Sheniz Janmohamed’s collection of poems, Reminders on the Path, invokes hope amidst loss, memories, and intergenerational trauma in a peculiar, evocative way. In the first section, memory is interspersed with loss but also with a sense of optimism. Each poem invokes feelings of nostalgia and grief as a journey. Janmohamed’s approach cannot be considered, strictly speaking, nature writing, but still, the earth, flowers, stars, and moon permeate each human experience. 

My DNA has prepared me 
for deserts and droughts
but what about the abundance 
of rain?
What about a dappled 
maple leaf in a spring forest?

The poem, “Ancestors,” reflects how Janmohamed deals with her losses and traumas. From the author’s note, it is evident that she has been uprooted many times and now feels she belongs to nowhere. She is too brown for a Toronto suburb and too white for Kenya, where the poet’s family resides. She remains distanced from her familial roots in India, and upon her first visit there, she feels like a stranger once again with her foreign accent. This pain of feeling like a stranger—belonging nowhere in particular—echoes throughout, albeit with a pinch of hope. One can never be completely rootless when grounded in nature, and within ourselves. From the desire to locate her past and her roots, the poet goes on to locate home, and again, there is acceptance of both loss and fluidity in this concept. The line, “Home is in every step you take, home is every rock on this road,” from the poem “The Road,” dismantles the stereotype of home as a cosy, static space. Anyone who has been displaced and uprooted finds home in every new place and new territory. The whole journey of finding oneself and one’s home is expressed by Janmohamed through the interplay of verses that denote both hope and despair. Jahmohamed encourages readers to stop looking to the shattered and broken world for any validation, and to instead look within oneself:

Every knock at the door of your chest is an opportunity to hone, 
beloved.
Stitch the scars of your heart and finally declare: 
I am my own beloved! 

As a person of colour, a woman, and a minority in a country witnessing much communal hatred, this collection of poems feels both like home and an escape from a home that is becoming a more hostile place each passing day. The trauma of the 1947 partition that the Indian subcontinent witnessed has not yet healed, yet we see increasing violence and up-rootedness. Home, in this context, becomes a contested space. When the state is adamant about erasing existing homes, one tries to find a home in every experience. The same is true about our sense of belonging; it is in vain to find one way to belong—there are many ways to connect and disconnect from what feels like home and what feels inhospitable to us. 
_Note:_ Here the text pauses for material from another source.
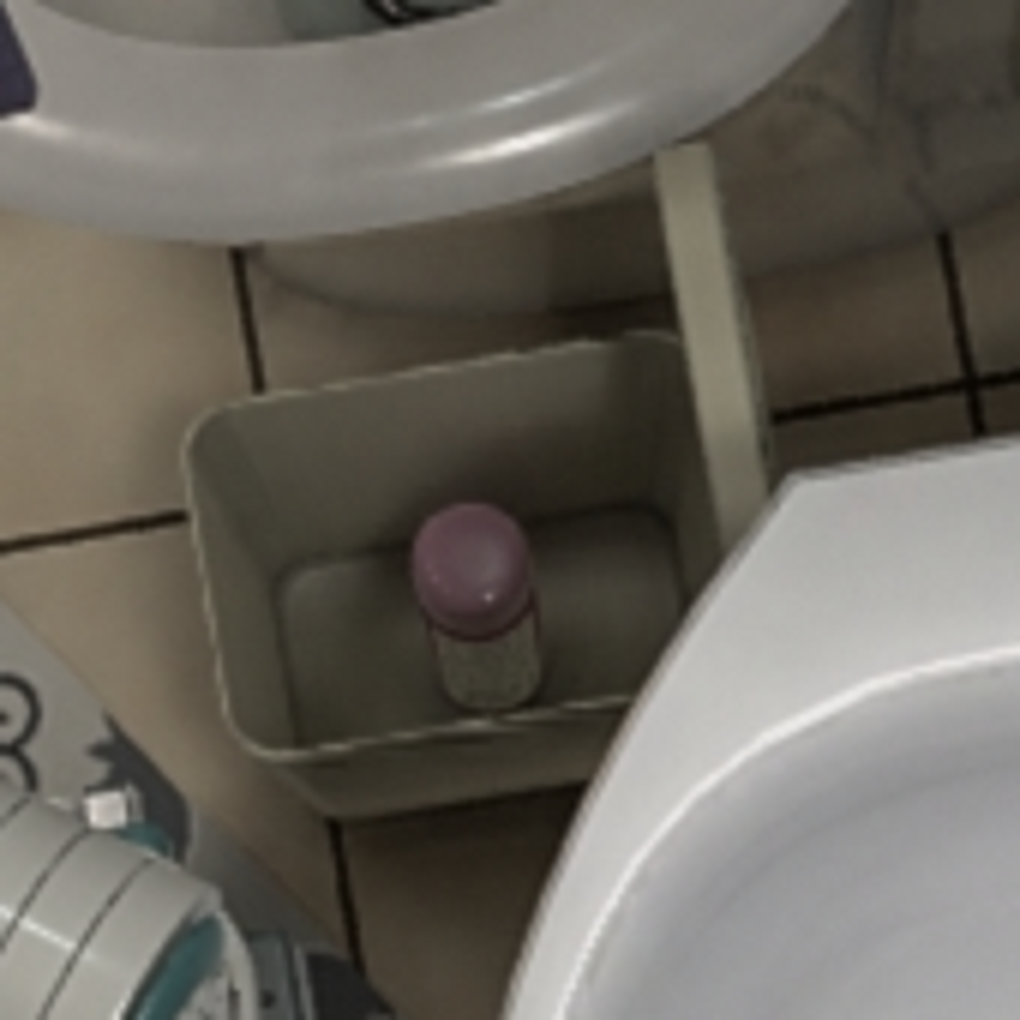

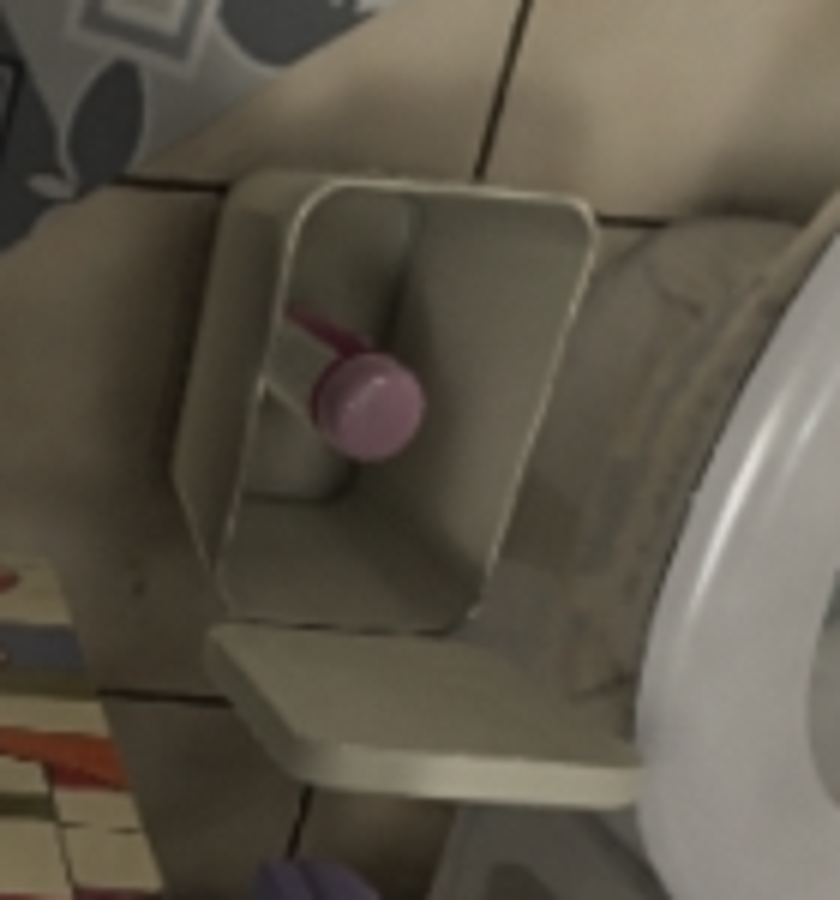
In the four sections of Janmohamed’s probing collection, she takes us on a journey home; on a quest to find herself. Beginning with what feels like a homage to her ancestors, she moves on to a long and uplifting journey of finding roots and then finally, comes back to the question of home. The final section is ironically titled “Home.” The line “Now, let go” from the poem “Cheers,” absolves oneself from the hurt our memories cause us. This is a succinct message, and one that can remind us to shed the weight that’s holding us back on our own journeys.